Several years ago, farmers in Karaulbazar district interviewed by RFE/RL radio spoke about how unhappy they were with the restrictive rules they had to abide by for the harvest. That would be impossible now – since the Andijan violence of 2005, the Uzbek government has clamped down even further on attempts to express dissent.



“We’ve been forbidden to say we’re unhappy that grain is being cut from our fields before it ripens,” said another farmer from the district, who said he feared being called in by Uzbekistan feared National Security Service. “They control everything in the country now - even my dissatisfaction about my own harvest.”



The parcelling out of land from the old Soviet collective farms theoretically gave the new private farmers more control over their lives.

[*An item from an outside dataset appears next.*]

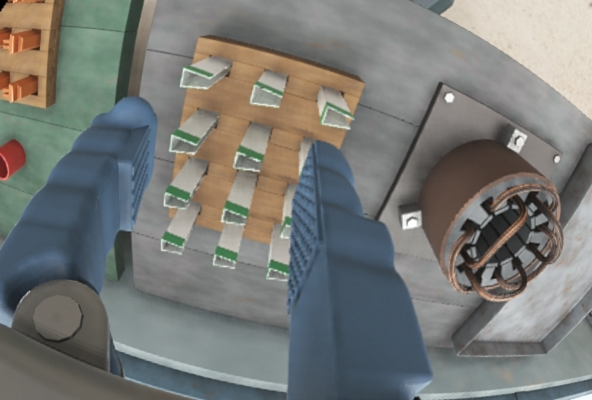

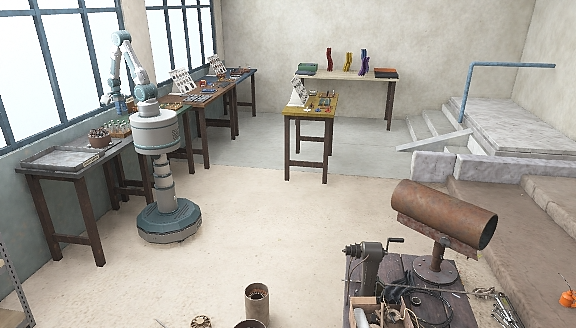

But the state’s retention of ownership of the land and the continuation of the “state order” system means the farmers remain dependent on the government.



“If this field really was mine and I didn’t have to hand the wheat over to the state, I would be a millionaire now, not poor and bankrupt,” said one man.



This system is unlikely to change, but the agricultural expert interviewed for this story offered one practical solution – the authorities should acquire more agricultural machinery for the centralised pools they lend out to farmers. The shortage of combine harvesters is, he argues, the main reason why wheat is reaped before it is ready.



“The equipment is good, but there isn’t enough of it to cover the entire country, so they take desperate measures to gather in all the wheat - ripe or unripe - and avoid losing the harvest,” he said.